Restore a server to dissimilar hardware is no easy taskā¦
Posted: 2005-10-15 12:47pm
by Crazy_Vasey
Excluding things that I destroyed through my own stupidity or clumsiness I've suffered very few component failures. I've had a couple of optical drives fail (but one of those was simply age catching up with cheap components) and a couple of power supplies proved to be rather inadequate even though they should have been fine. Can't think of much else other than the expected problem of fans wearing out.
Luckily the one component that would drive me into a frothing rage if it failed (the hard disc) has never broken.
Posted: 2005-10-15 03:25pm
by Crayz9000
I've had a few PSU failures, and old age seems to have killed a number of older 486s. I just lost a Compaq Deskpro 33 because of that--damn thing just refused to boot one morning. I'm not sure if it was the mobo or the PSU, but I don't have a compatible PSU to test with that proprietary piece of junk so I'm going to scrap it. Fans also die pretty regularly since there's a lot of dust around here, but I try to keep them clean so they run fairly long.

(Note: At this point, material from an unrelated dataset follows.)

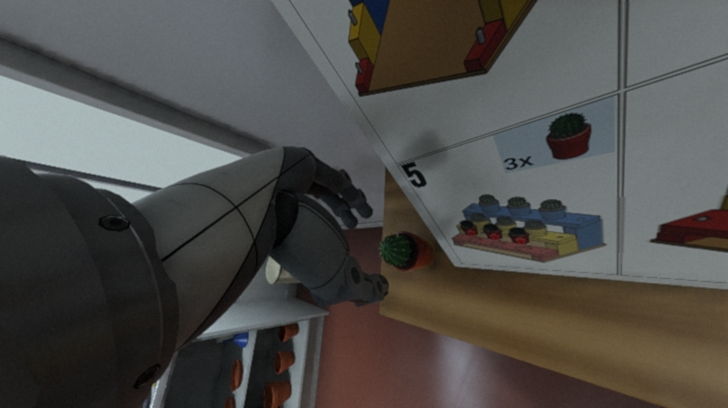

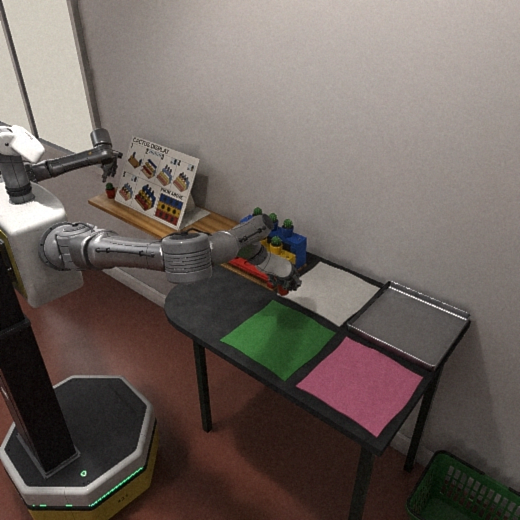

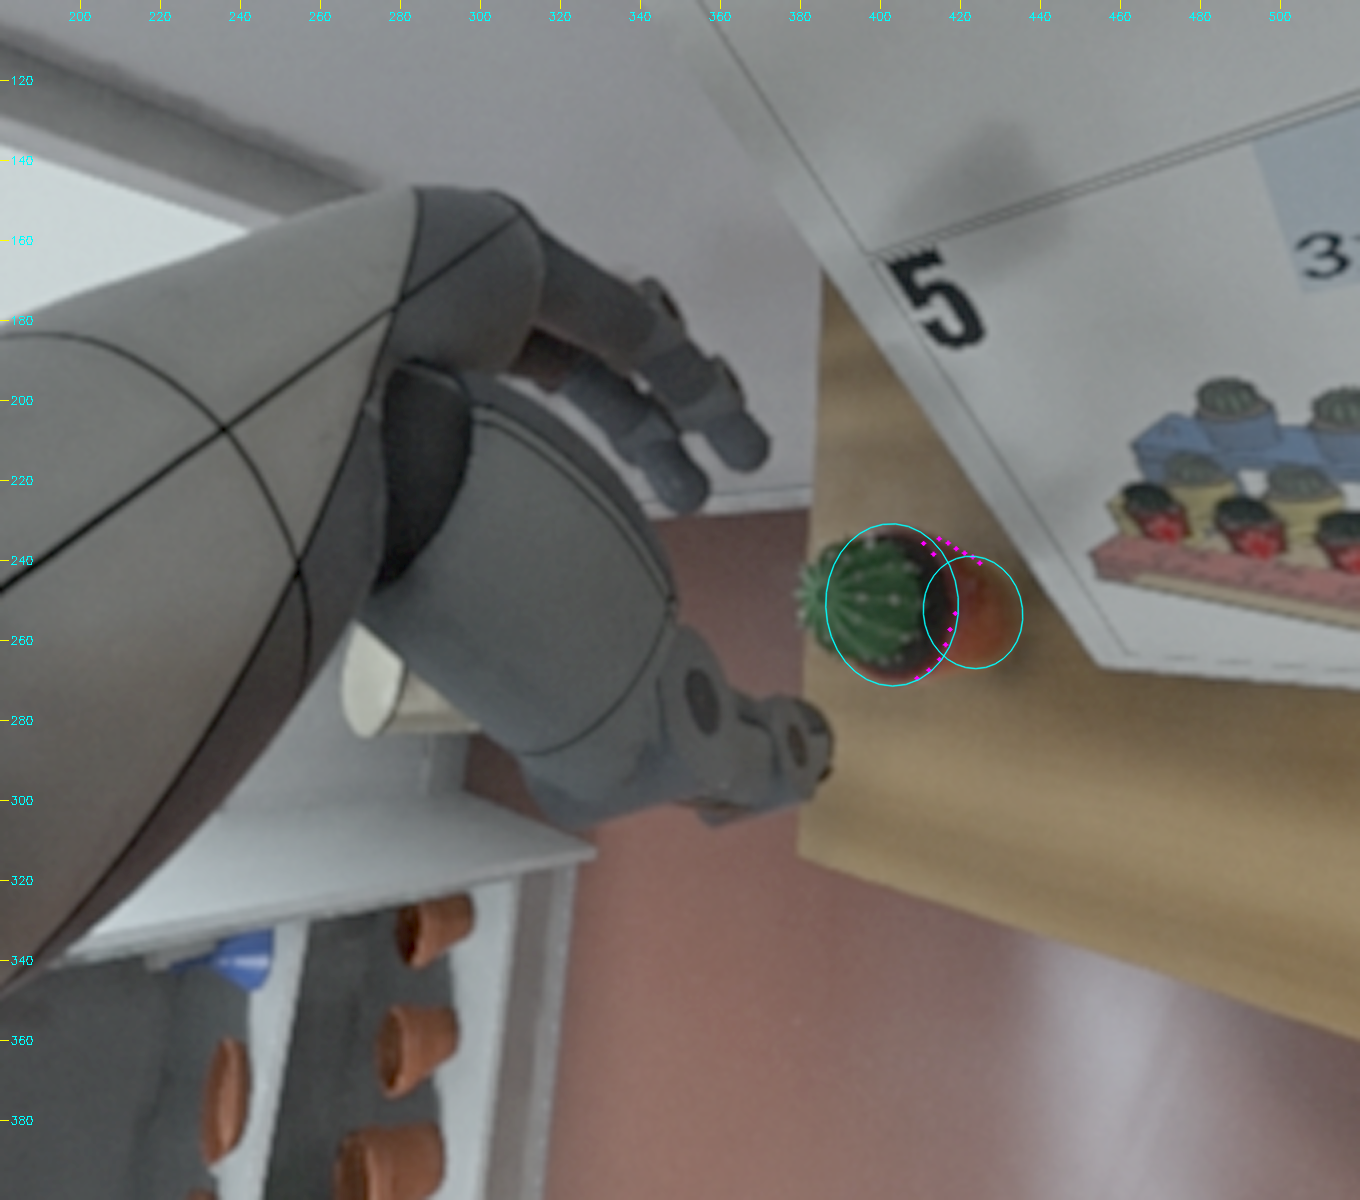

Posted: 2005-10-15 03:37pm
by Duckie
One of the two computers in my home has had constant problems, from cooling fan failure that nearly melts the inside, to a monitor that randomly changes its color settings and resizes to fit a linked four-monitor bank when there is none there whenever it feels like.
I don't even think it counts as the same computer considering the replacements that were bought for it.
So, 50%.
Posted: 2005-10-15 05:17pm
by TrailerParkJawa
Of all the computers I've owned or built since 96, I've only had the following problems:
1) Catastrophic hard drive failure 6 weeks after buying my first PC
2) I've had two monitors go dead, but both where my fault. Each
was dropped or damaged in a move.
3) I've had a few power supplies die from old age.
4) My older laptop has a dead LCD and battery.
Posted: 2005-10-15 05:28pm
by Bertie Wooster
The last time I had a computer crap out on me was like in 1996 and that was a 4 meg ram packard bell with a harddrive as loud as a motorcycle. At the end of it's life, the only way to turn it on was to press the power button while simultaneously plugging it in.
Since then, I've gone through a couple of compaqs, a micron, and I've been using a dell since 2003 all of which were 100% reliable and never had a hardware problem.